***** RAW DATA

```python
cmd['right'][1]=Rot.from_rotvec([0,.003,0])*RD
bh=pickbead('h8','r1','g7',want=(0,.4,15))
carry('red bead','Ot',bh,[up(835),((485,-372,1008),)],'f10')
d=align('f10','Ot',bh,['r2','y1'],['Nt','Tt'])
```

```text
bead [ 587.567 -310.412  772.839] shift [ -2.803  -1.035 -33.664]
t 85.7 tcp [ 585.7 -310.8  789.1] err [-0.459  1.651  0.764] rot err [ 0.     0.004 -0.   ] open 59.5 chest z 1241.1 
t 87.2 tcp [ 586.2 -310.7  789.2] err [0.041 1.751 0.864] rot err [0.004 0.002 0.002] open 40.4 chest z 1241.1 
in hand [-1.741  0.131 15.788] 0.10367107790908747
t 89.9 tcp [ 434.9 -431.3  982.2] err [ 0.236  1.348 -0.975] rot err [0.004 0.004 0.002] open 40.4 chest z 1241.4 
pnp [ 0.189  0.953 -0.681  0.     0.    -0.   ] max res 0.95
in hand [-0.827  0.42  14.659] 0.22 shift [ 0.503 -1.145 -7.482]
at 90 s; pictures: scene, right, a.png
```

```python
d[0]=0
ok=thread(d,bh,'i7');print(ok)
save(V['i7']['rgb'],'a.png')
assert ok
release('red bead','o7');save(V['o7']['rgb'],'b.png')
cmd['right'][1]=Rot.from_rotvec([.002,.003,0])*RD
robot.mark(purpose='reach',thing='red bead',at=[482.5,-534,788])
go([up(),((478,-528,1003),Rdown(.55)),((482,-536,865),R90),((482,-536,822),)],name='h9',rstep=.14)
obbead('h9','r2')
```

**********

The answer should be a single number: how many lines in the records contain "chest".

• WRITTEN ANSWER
3